NEW YORK -- A new study of how the media has covered the issue of weapons of mass destruction (WMD), released today, concludes, "Many stories stenographically reported the incumbent administration's perspectives on WMD, giving too little critical examination of the way officials framed the events, issues, threats and policy options."
The other three main conclusions of the study conducted by the Center for International and Security Studies at Maryland (CISSM) and the University of Maryland: Too few stories offered alternative perspectives to the "official line" on WMD surrounding the Iraq conflict; most journalists accepted the Bush administration linking the "war on terror" inextricably to the issue of WMD; and most media outlets represented WMD as a "monolithic menace" without distinguishing between types of weapons and between possible weapons programs and the existence of actual weapons.
The complete study, directed by Susan Moeller and titled "Media Coverage of Weapons of Mass Destruction (.pdf)," is available at the CISSM Web site.
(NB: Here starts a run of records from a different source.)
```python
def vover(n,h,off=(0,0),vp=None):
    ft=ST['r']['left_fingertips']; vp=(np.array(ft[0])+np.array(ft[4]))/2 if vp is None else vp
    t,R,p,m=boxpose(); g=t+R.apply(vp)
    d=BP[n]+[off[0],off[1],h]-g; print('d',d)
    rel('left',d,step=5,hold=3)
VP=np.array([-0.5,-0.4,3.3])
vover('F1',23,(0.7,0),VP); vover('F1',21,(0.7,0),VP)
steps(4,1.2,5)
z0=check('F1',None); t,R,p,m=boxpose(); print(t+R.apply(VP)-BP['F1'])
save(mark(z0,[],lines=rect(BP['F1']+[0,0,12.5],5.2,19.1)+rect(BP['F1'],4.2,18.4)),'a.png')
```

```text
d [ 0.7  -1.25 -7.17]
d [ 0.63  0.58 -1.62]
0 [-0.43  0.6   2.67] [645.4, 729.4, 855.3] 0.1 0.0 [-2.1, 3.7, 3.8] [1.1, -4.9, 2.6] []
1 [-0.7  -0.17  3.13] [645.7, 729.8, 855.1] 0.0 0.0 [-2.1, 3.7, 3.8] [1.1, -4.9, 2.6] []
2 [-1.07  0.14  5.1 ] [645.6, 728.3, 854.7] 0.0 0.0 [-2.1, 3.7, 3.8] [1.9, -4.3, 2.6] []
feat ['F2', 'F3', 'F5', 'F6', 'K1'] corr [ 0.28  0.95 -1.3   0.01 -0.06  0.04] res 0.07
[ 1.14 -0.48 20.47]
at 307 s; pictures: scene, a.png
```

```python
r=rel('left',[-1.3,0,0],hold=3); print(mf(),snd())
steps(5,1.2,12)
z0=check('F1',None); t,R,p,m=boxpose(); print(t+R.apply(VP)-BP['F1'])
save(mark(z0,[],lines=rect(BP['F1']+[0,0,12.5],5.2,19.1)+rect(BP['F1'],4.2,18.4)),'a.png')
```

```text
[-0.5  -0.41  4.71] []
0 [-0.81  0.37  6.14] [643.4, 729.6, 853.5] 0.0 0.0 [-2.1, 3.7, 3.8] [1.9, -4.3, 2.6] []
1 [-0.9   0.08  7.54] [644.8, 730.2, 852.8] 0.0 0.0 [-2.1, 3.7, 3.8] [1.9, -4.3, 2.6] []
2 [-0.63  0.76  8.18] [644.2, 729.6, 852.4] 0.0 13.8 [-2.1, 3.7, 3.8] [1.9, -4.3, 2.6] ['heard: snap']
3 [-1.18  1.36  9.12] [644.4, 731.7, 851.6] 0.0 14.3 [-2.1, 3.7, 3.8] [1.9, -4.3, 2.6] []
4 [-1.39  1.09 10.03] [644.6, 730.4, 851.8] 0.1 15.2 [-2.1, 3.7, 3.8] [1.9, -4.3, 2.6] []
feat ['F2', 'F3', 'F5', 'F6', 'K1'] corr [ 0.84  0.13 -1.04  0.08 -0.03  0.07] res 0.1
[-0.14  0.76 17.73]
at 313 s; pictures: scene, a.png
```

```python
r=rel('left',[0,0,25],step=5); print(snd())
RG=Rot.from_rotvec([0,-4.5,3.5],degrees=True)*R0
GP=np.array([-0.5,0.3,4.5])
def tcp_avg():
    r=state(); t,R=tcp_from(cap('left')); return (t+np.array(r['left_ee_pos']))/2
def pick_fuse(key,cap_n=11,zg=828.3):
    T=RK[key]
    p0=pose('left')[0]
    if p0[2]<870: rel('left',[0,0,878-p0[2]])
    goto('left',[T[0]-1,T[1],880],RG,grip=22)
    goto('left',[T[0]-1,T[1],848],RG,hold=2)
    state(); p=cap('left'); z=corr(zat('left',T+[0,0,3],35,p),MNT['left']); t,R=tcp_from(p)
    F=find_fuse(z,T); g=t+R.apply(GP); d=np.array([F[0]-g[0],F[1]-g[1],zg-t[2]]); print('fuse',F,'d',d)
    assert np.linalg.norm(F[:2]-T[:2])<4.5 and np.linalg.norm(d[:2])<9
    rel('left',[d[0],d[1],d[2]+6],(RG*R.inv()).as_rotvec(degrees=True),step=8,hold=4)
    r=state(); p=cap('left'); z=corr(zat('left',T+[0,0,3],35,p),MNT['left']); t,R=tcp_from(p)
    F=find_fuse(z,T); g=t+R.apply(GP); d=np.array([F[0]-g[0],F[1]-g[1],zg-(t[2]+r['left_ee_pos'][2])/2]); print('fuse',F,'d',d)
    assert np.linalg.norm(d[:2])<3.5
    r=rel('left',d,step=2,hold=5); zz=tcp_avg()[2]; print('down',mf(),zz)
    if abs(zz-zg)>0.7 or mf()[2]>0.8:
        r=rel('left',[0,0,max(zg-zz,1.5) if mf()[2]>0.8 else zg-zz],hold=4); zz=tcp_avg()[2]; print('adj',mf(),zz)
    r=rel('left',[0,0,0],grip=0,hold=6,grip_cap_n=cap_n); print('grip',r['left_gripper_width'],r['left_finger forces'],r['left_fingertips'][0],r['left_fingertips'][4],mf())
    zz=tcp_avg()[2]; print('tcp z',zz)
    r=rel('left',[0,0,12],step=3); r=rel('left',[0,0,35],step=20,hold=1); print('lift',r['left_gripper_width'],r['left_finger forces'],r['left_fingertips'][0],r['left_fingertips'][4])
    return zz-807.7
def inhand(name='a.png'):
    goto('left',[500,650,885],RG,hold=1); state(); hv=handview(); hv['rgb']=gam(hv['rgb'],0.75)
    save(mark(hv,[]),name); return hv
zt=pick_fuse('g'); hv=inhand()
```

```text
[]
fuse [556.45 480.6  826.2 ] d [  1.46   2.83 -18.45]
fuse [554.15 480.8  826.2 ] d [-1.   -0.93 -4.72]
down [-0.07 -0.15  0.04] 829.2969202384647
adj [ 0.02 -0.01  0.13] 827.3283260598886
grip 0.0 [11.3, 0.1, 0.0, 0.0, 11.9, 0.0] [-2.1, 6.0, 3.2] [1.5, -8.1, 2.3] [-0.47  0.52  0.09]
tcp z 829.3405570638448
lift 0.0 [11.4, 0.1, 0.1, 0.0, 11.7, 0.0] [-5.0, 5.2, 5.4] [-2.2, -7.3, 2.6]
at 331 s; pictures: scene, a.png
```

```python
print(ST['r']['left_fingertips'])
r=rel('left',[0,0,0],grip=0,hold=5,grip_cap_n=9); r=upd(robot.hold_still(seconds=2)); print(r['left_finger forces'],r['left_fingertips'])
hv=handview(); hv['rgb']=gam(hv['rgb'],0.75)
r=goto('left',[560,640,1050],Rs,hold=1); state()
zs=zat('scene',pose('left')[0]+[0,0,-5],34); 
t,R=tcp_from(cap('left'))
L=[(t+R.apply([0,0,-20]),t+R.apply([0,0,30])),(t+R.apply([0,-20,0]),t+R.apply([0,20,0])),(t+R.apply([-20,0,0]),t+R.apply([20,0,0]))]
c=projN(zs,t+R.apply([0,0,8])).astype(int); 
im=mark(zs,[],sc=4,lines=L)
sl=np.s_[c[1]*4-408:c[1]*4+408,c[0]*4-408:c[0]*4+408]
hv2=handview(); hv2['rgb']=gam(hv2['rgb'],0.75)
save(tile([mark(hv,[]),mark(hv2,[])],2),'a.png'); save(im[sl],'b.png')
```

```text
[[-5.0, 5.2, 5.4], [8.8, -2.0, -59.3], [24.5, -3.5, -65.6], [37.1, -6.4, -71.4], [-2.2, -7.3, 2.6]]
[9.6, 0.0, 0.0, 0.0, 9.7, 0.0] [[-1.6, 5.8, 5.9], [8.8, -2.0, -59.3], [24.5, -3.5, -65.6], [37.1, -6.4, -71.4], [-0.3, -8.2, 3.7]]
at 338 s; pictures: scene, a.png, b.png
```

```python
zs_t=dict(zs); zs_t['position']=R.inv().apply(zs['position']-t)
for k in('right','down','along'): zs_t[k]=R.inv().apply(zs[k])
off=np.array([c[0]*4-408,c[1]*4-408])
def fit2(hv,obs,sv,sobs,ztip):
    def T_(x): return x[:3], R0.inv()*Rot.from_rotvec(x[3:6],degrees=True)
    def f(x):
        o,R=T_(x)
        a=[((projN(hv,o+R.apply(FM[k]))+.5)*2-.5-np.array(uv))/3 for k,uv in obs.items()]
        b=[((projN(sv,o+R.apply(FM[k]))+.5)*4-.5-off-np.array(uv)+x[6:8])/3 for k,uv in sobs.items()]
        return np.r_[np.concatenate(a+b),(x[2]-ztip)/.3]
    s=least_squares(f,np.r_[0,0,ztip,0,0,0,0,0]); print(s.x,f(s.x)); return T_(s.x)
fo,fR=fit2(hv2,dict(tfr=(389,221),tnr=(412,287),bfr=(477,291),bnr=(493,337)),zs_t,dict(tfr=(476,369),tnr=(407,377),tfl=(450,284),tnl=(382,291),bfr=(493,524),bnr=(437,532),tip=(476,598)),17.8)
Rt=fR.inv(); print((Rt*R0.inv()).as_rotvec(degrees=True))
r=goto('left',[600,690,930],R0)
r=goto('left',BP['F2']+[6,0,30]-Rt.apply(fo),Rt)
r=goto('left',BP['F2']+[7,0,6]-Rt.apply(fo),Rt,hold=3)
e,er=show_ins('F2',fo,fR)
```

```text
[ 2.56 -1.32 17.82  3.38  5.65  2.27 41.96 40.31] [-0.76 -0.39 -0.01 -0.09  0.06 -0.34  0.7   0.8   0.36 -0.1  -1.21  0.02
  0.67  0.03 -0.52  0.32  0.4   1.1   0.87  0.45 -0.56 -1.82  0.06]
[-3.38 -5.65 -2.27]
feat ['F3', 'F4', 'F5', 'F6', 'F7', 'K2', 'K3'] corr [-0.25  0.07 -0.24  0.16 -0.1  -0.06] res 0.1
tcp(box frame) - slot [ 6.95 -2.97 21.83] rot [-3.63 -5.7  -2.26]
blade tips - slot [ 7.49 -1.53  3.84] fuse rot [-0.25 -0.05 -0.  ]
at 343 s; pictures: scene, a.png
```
The authors of the study state that, "Poor coverage of WMD resulted less from political bias on the part of journalists, editors, and producers than from tired journalistic conventions." They also declare that the British media "reported more critically on public policy than did their American colleagues."
In a foreword to the study, John Steinbruner, director of the center, writes: "The American political system is in the early stages of contending with an unwelcome but ultimately unavoidable problem. The United States initiated war against Iraq on the basis of an inaccurate representation of the scope and immediacy of the threat posed, and it did so without international authority. That has prejudiced the legitimacy of the occupation, thereby undermining the single most important ingredient of successful reconstruction."
He adds that "the American media did not play the role of checking and balancing the exercise of power that the standard theory of democracy requires."
Among those writers singled out for praise in the study are Barton Gellman, Walter Pincus, Michael Getler and Dana Milbank of The Washington Post, Bob Drogin of the Los Angeles Times, and David Sanger and William Broad of The New York Times. It also cites articles in E&P by William Jackson Jr. exploring Judith Miller's controversial WMD coverage in the New York Times.